Public Prosecutor v Wong Wee Keong and another appeal

JurisdictionSingapore
JudgeSee Kee Oon JC
Judgment Date05 May 2016
Neutral Citation[2016] SGHC 84
Plaintiff CounselKwek Mean Luck, Tan Wen Hsien, Sarah Shi, and Zhuo Wenzhao (Attorney-General's Chambers)
Docket NumberMagistrates’ Appeals Nos 9136 and 9137 of 2015
Date05 May 2016
Hearing Date19 February 2016,12 February 2016
Subject MatterEndangered Species Act,Criminal Law,Criminal Procedure and Sentencing,Trials,Offences
Year2016
Citation[2016] SGHC 84
Defendant CounselK Muralidharan Pillai, Paul Tan, and Jonathan Lai (Rajah & Tann LLP) (Instructed), Choo Zheng Xi (Peter Low LLC),Kelvin Koh Li Qun (TSMP Law Corporation) as amicus curiae.
CourtHigh Court (Singapore)
Published date08 July 2016
See Kee Oon JC: Introduction

Timber of the botanical genus Dalbergia – specifically, that from certain species found in Madagascar and commonly known as Madagascan rosewood or, in French, Bois de rose – has a rare and alluring beauty. Its heartwood possesses a deep and rich claret hue, making it highly prized by furniture makers the world over. It is also, for that reason, a prime candidate for illegal logging. For its protection, Madagascan rosewood is listed in Appendix II of the Schedule to the Endangered Species (Import and Export) Act (Cap 92A, 2008 Rev Ed) (“ESA”) and Appendix II to the Convention on International Trade in Endangered Species of Wild Flora and Flora (3 March 1973) 993 UNTS 243 (entered into force 1 July 1975) (“CITES”).

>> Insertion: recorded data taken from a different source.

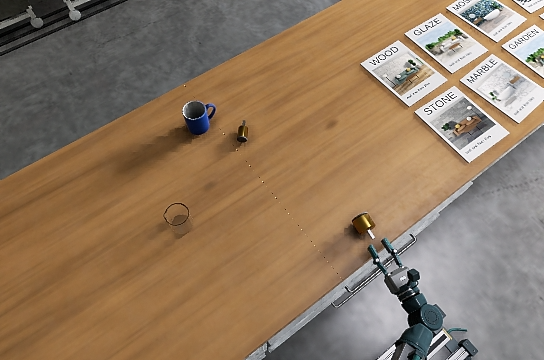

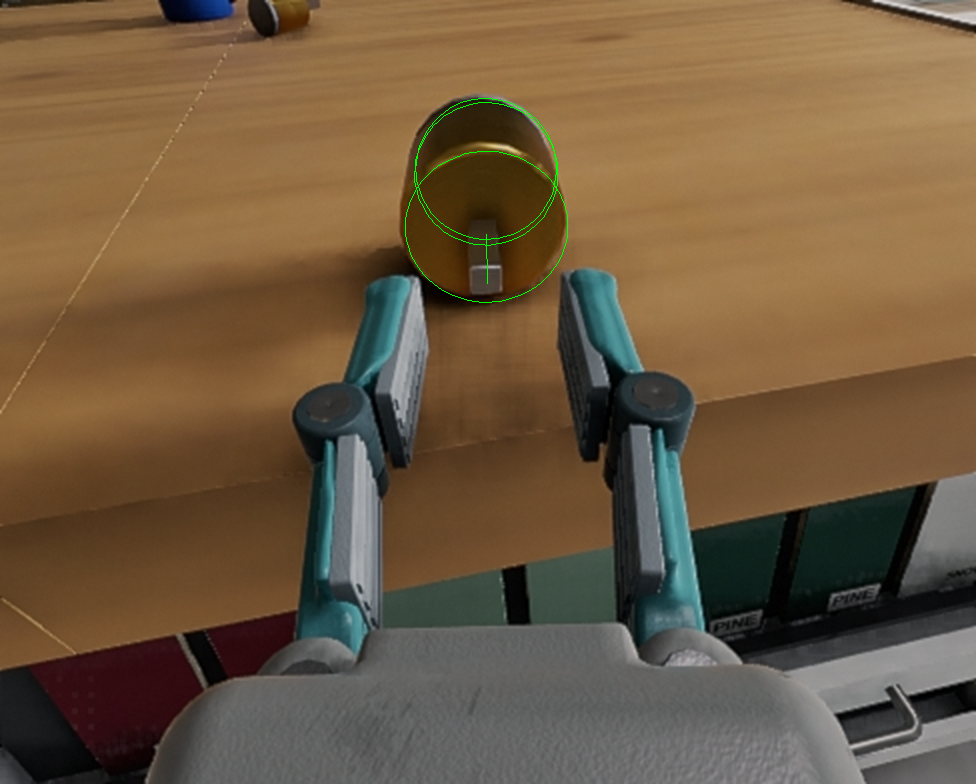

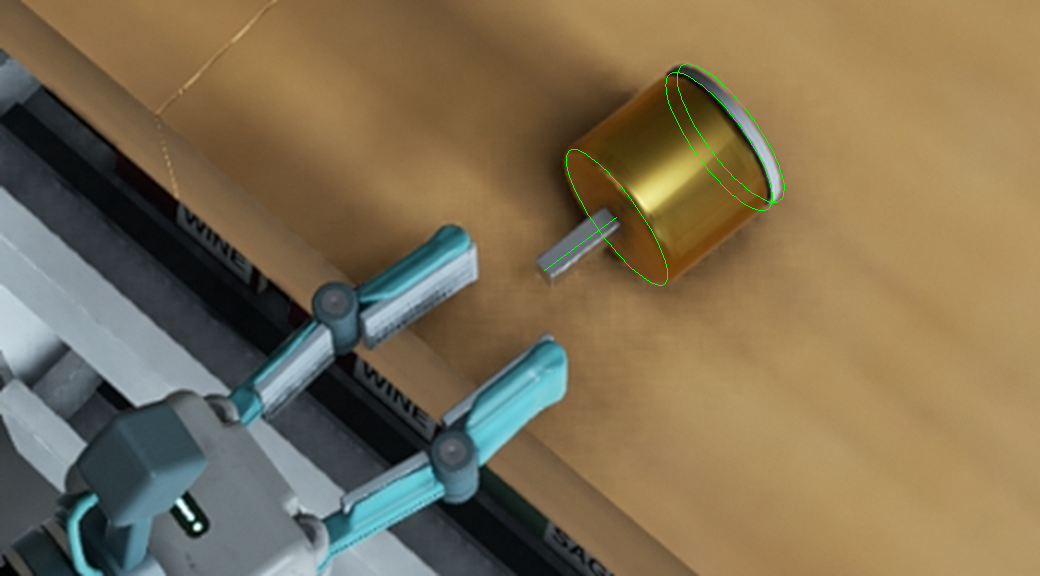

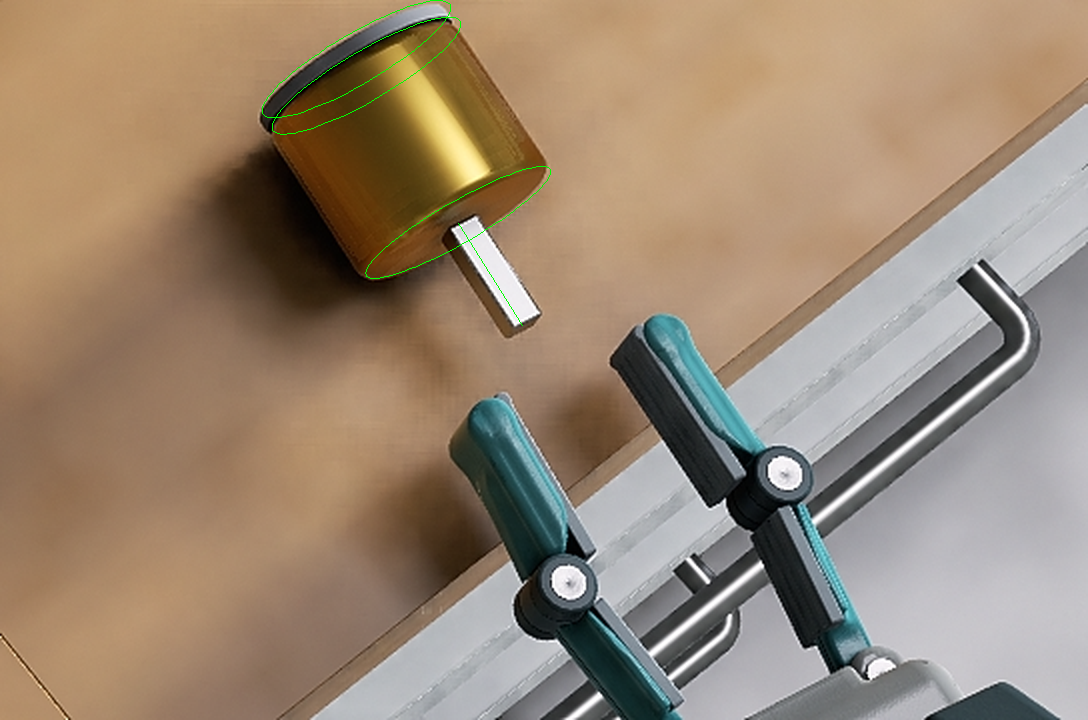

On 28 February 2014, a consignment of 29,434 Madagascan rosewood logs, weighing approximately 3,235 metric tonnes and with an estimated market value in excess of US$50m, entered Singapore waters on board the MV Oriental Pride. I will refer to the MV Oriental Pride as “the vessel” and to its cargo of logs (either the whole consignment or a part of it) as “the rosewood logs” or simply “the Rosewood”. The cargo manifest stated that the cargo consisted of “Bois” – French for wood. In the bills of lading, it was stated that the port of discharge was Singapore and that the consignee was “Kong Hoo Private Limited” (“Kong Hoo”). On 11 March 2014, the vessel berthed at the Free Trade Zone of Jurong Port (the “Jurong FTZ”). Between 12 and 14 March 2014, 6,164 logs were offloaded and moved to a different area of the Jurong FTZ. On 14 March 2014, officers from the Agri-Food and Veterinary Authority of Singapore (“AVA”) boarded the vessel and seized the rosewood logs in the hold as well as those which had been offloaded.1

Subsequently, Kong Hoo was charged with importing a scheduled species without the requisite permit, an offence under s 4(1) of the ESA. Its director, Wong Wee Keong (“Wong”), was charged under s 4(1) of the ESA read with s 20(1)(a) of the same on the basis that Kong Hoo’s offence had been committed with his consent and connivance. Wong and Kong Hoo were jointly tried before the District Judge and were subsequently the respondents in Magistrate’s Appeals No 9136 and 9137 of 2015 respectively (I shall refer to them jointly as “the respondents”). At the close of the prosecution’s case, the respondents invited the court to dismiss the matter on the ground that there was no case to answer. The District Judge agreed with the respondents and acquitted the respondents of the charges. The prosecution appealed to this court.2

As this matter concerned novel issues of statutory interpretation, particularly the manner in which the ESA was to be interpreted in the light of Singapore’s obligations under CITES, Mr Kelvin Koh Li Qun was appointed as amicus curiae to assist this court. From the outset, I should record my appreciation to Mr Koh, Mr Kwek Mean Luck, who appeared on behalf of the prosecution, and Mr Muralidharan Pillai, who appeared on behalf of the respondents, for the assistance and guidance they provided through their detailed and helpful submissions. They put forward a wide conspectus of material and while not all of it has been cited in this judgment, I examined it carefully in the course of reaching my decision.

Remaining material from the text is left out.